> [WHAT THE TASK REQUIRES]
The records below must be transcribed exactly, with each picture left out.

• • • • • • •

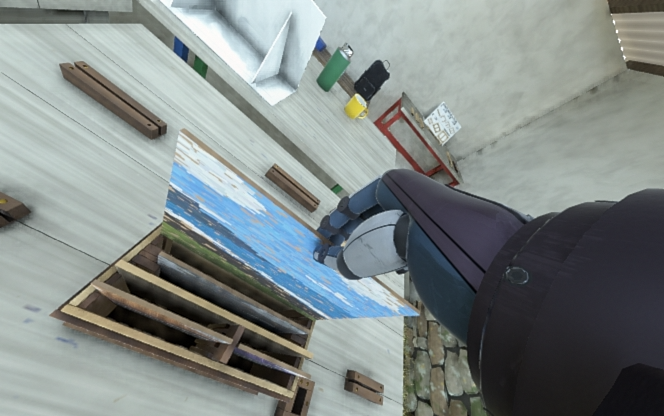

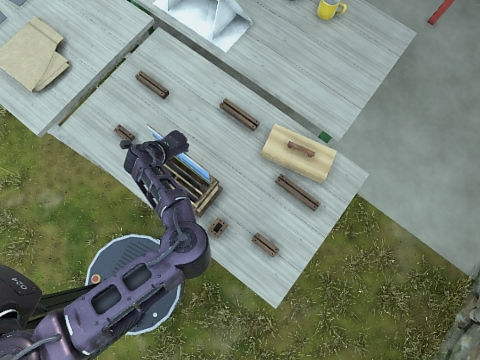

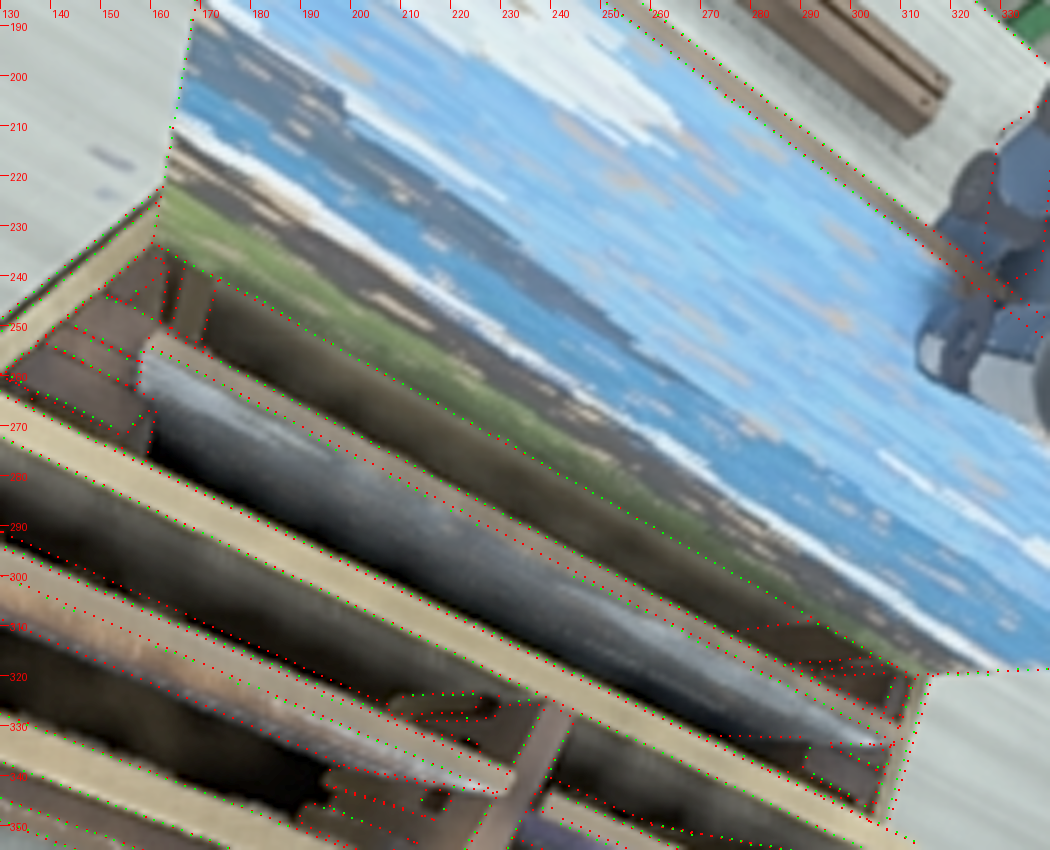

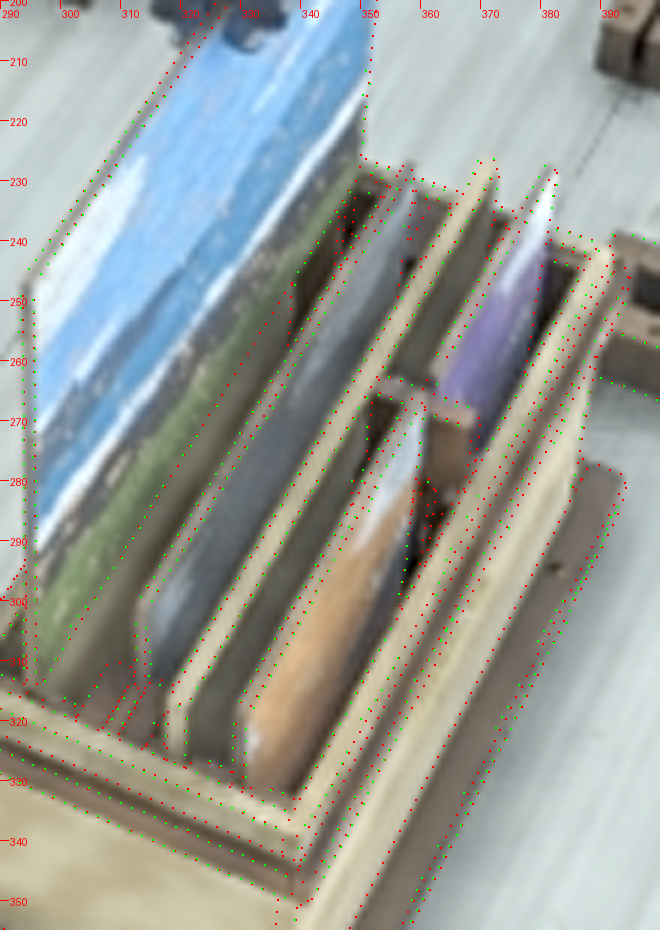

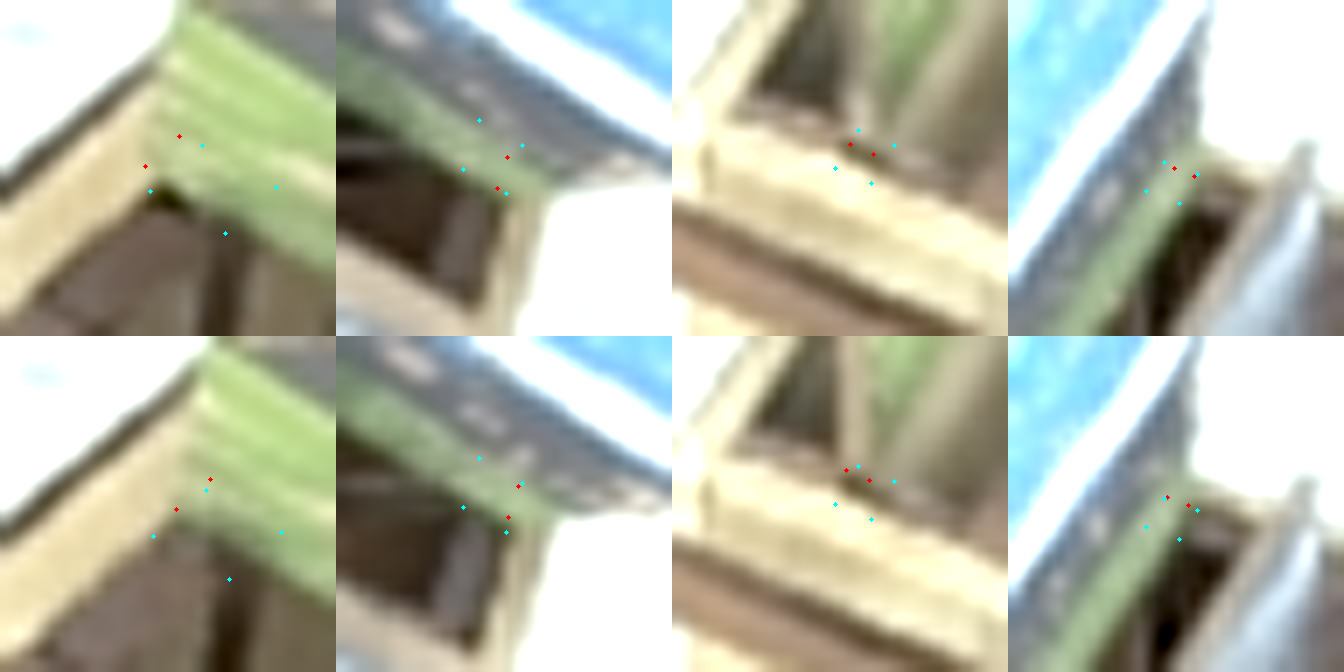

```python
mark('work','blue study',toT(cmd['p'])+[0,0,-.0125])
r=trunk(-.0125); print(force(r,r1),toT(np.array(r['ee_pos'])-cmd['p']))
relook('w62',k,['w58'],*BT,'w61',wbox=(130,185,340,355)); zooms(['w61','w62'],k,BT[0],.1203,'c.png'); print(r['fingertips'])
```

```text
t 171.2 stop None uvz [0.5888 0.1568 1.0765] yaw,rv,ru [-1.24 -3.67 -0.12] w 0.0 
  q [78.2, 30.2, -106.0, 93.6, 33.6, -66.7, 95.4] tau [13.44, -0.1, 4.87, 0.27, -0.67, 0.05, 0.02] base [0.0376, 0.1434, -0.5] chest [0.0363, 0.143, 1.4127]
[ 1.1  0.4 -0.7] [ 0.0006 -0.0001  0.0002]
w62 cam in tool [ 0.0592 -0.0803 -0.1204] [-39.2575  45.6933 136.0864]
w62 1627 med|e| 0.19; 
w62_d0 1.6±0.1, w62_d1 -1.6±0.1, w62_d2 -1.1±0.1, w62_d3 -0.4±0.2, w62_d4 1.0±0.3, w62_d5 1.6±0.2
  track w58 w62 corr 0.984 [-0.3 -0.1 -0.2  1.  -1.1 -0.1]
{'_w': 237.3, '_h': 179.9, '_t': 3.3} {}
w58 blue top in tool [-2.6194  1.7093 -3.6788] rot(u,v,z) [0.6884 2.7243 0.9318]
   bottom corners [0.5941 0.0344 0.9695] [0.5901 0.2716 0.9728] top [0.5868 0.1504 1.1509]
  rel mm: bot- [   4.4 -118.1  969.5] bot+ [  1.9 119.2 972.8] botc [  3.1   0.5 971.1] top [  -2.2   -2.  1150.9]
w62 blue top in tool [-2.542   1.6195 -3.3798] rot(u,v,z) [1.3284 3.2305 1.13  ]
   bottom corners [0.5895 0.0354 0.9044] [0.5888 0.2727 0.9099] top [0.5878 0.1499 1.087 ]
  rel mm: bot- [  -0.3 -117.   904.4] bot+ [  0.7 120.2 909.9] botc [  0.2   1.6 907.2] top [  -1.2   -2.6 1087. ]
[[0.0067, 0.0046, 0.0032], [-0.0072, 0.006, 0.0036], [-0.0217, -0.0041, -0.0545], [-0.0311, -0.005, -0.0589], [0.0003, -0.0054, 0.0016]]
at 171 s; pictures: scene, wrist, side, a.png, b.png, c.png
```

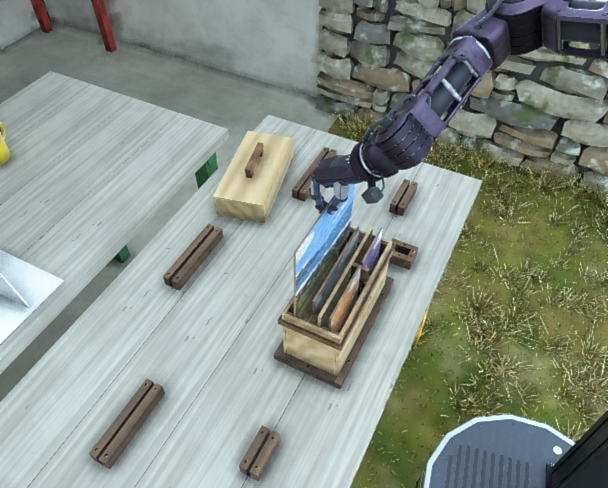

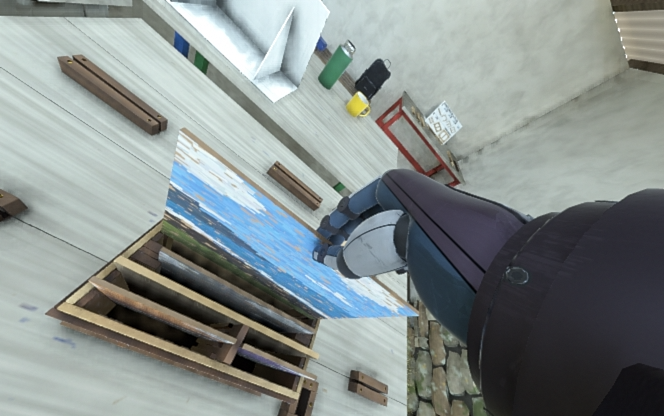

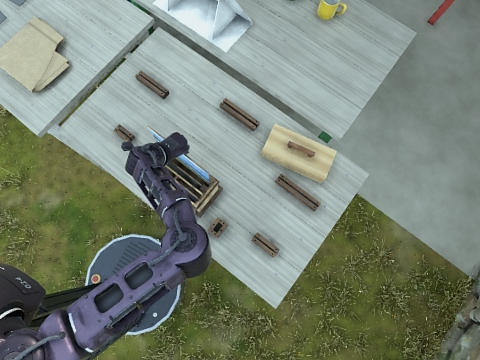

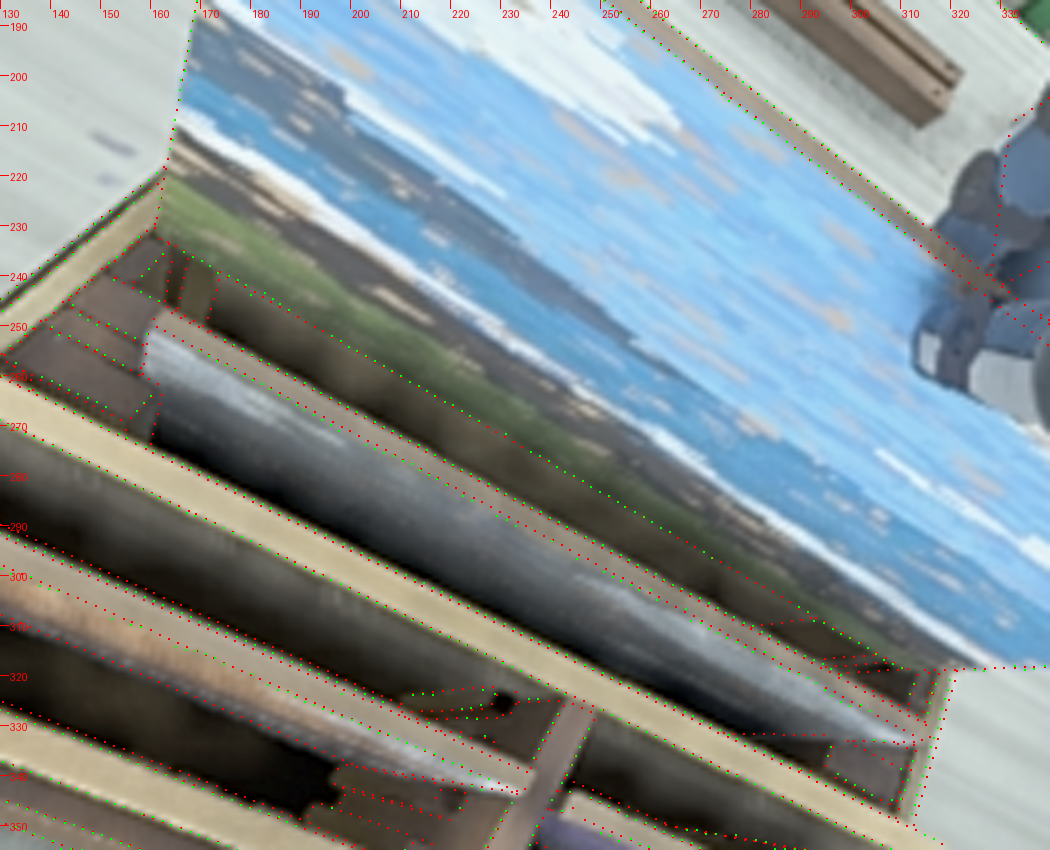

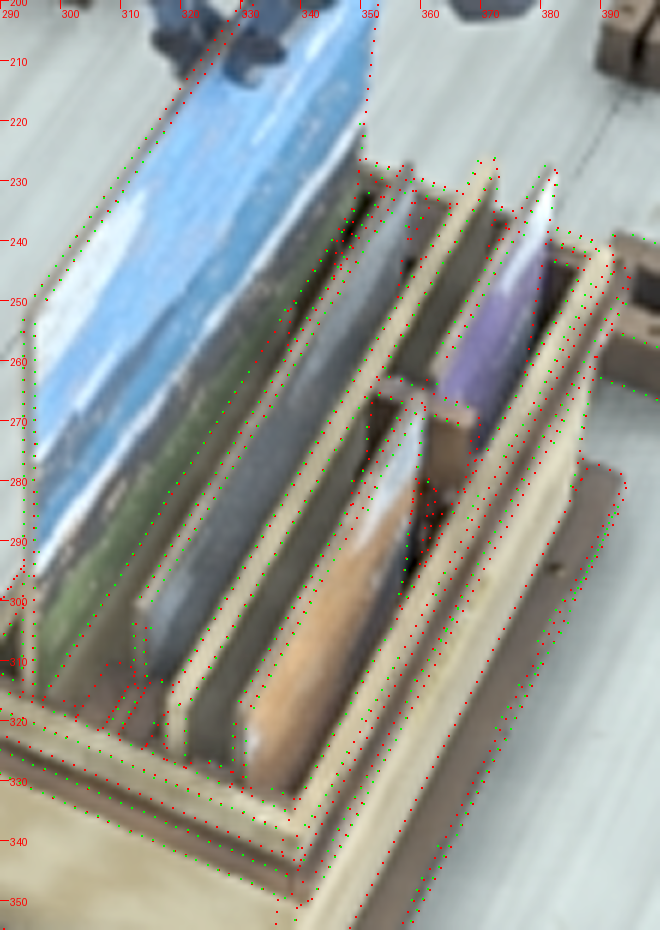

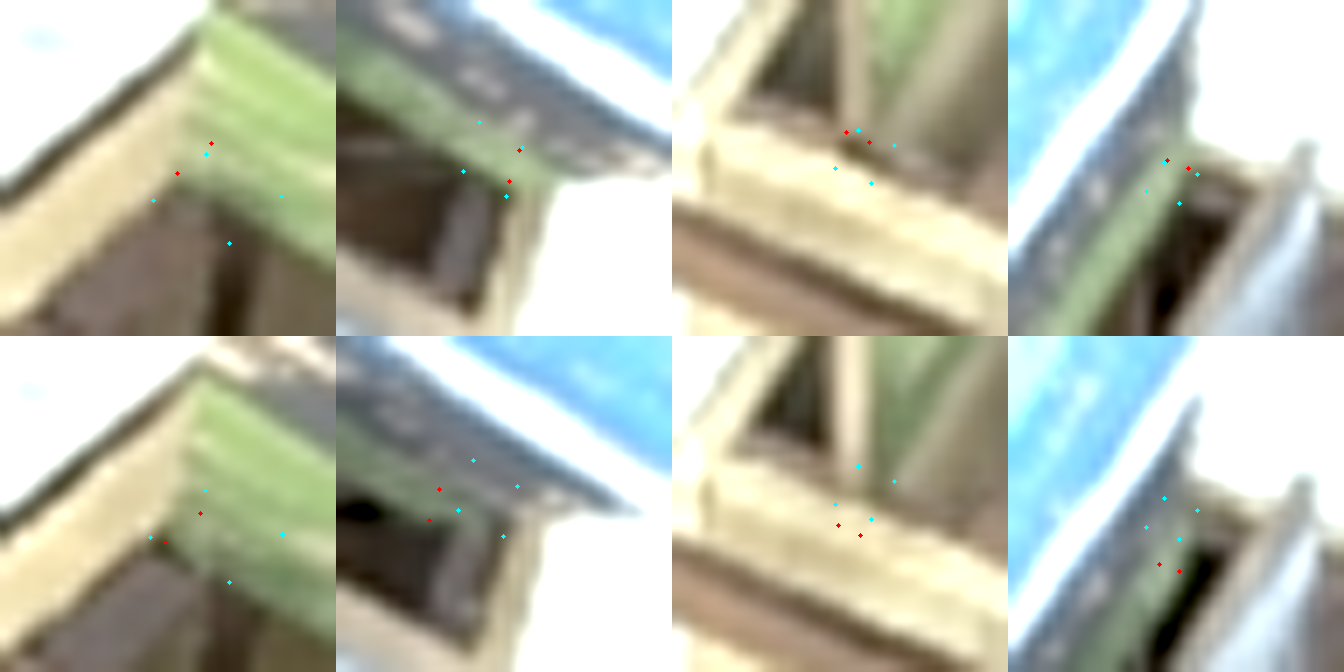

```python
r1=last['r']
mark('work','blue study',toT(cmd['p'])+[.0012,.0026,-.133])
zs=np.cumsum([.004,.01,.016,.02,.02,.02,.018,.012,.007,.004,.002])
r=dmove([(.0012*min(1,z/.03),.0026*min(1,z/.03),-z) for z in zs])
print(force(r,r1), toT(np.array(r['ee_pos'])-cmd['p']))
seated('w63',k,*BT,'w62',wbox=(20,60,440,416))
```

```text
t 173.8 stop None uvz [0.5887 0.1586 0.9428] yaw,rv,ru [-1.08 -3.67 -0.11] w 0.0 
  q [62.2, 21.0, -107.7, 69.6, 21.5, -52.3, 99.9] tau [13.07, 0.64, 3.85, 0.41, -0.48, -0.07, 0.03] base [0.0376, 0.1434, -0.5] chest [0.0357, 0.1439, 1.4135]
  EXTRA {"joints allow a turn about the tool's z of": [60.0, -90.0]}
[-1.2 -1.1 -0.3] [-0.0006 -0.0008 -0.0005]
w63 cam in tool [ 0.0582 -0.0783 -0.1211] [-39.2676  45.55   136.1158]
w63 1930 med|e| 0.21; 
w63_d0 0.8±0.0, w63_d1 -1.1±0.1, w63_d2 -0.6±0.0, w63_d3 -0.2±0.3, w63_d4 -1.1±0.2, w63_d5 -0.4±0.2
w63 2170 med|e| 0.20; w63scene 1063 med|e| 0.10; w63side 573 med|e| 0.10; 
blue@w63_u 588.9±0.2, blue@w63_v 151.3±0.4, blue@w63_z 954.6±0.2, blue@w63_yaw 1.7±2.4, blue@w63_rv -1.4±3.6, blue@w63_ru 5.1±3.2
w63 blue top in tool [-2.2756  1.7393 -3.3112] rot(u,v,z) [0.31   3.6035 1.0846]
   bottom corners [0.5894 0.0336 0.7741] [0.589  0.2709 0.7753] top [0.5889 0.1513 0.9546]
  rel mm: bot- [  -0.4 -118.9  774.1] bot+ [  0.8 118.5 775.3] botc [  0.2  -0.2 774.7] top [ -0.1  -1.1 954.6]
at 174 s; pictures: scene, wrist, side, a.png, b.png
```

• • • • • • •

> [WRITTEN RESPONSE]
```python
mark('work','blue study',toT(cmd['p'])+[0,0,-.0125])
r=trunk(-.0125); print(force(r,r1),toT(np.array(r['ee_pos'])-cmd['p']))
relook('w62',k,['w58'],*BT,'w61',wbox=(130,185,340,355)); zooms(['w61','w62'],k,BT[0],.1203,'c.png'); print(r['fingertips'])
```

```text
t 171.2 stop None uvz [0.5888 0.1568 1.0765] yaw,rv,ru [-1.24 -3.67 -0.12] w 0.0 
  q [78.2, 30.2, -106.0, 93.6, 33.6, -66.7, 95.4] tau [13.44, -0.1, 4.87, 0.27, -0.67, 0.05, 0.02] base [0.0376, 0.1434, -0.5] chest [0.0363, 0.143, 1.4127]
[ 1.1  0.4 -0.7] [ 0.0006 -0.0001  0.0002]
w62 cam in tool [ 0.0592 -0.0803 -0.1204] [-39.2575  45.6933 136.0864]
w62 1627 med|e| 0.19; 
w62_d0 1.6±0.1, w62_d1 -1.6±0.1, w62_d2 -1.1±0.1, w62_d3 -0.4±0.2, w62_d4 1.0±0.3, w62_d5 1.6±0.2
  track w58 w62 corr 0.984 [-0.3 -0.1 -0.2  1.  -1.1 -0.1]
{'_w': 237.3, '_h': 179.9, '_t': 3.3} {}
w58 blue top in tool [-2.6194  1.7093 -3.6788] rot(u,v,z) [0.6884 2.7243 0.9318]
   bottom corners [0.5941 0.0344 0.9695] [0.5901 0.2716 0.9728] top [0.5868 0.1504 1.1509]
  rel mm: bot- [   4.4 -118.1  969.5] bot+ [  1.9 119.2 972.8] botc [  3.1   0.5 971.1] top [  -2.2   -2.  1150.9]
w62 blue top in tool [-2.542   1.6195 -3.3798] rot(u,v,z) [1.3284 3.2305 1.13  ]
   bottom corners [0.5895 0.0354 0.9044] [0.5888 0.2727 0.9099] top [0.5878 0.1499 1.087 ]
  rel mm: bot- [  -0.3 -117.   904.4] bot+ [  0.7 120.2 909.9] botc [  0.2   1.6 907.2] top [  -1.2   -2.6 1087. ]
[[0.0067, 0.0046, 0.0032], [-0.0072, 0.006, 0.0036], [-0.0217, -0.0041, -0.0545], [-0.0311, -0.005, -0.0589], [0.0003, -0.0054, 0.0016]]
at 171 s; pictures: scene, wrist, side, a.png, b.png, c.png
```







```python
r1=last['r']
mark('work','blue study',toT(cmd['p'])+[.0012,.0026,-.133])
zs=np.cumsum([.004,.01,.016,.02,.02,.02,.018,.012,.007,.004,.002])
r=dmove([(.0012*min(1,z/.03),.0026*min(1,z/.03),-z) for z in zs])
print(force(r,r1), toT(np.array(r['ee_pos'])-cmd['p']))
seated('w63',k,*BT,'w62',wbox=(20,60,440,416))
```

```text
t 173.8 stop None uvz [0.5887 0.1586 0.9428] yaw,rv,ru [-1.08 -3.67 -0.11] w 0.0 
  q [62.2, 21.0, -107.7, 69.6, 21.5, -52.3, 99.9] tau [13.07, 0.64, 3.85, 0.41, -0.48, -0.07, 0.03] base [0.0376, 0.1434, -0.5] chest [0.0357, 0.1439, 1.4135]
  EXTRA {"joints allow a turn about the tool's z of": [60.0, -90.0]}
[-1.2 -1.1 -0.3] [-0.0006 -0.0008 -0.0005]
w63 cam in tool [ 0.0582 -0.0783 -0.1211] [-39.2676  45.55   136.1158]
w63 1930 med|e| 0.21; 
w63_d0 0.8±0.0, w63_d1 -1.1±0.1, w63_d2 -0.6±0.0, w63_d3 -0.2±0.3, w63_d4 -1.1±0.2, w63_d5 -0.4±0.2
w63 2170 med|e| 0.20; w63scene 1063 med|e| 0.10; w63side 573 med|e| 0.10; 
blue@w63_u 588.9±0.2, blue@w63_v 151.3±0.4, blue@w63_z 954.6±0.2, blue@w63_yaw 1.7±2.4, blue@w63_rv -1.4±3.6, blue@w63_ru 5.1±3.2
w63 blue top in tool [-2.2756  1.7393 -3.3112] rot(u,v,z) [0.31   3.6035 1.0846]
   bottom corners [0.5894 0.0336 0.7741] [0.589  0.2709 0.7753] top [0.5889 0.1513 0.9546]
  rel mm: bot- [  -0.4 -118.9  774.1] bot+ [  0.8 118.5 775.3] botc [  0.2  -0.2 774.7] top [ -0.1  -1.1 954.6]
at 174 s; pictures: scene, wrist, side, a.png, b.png
```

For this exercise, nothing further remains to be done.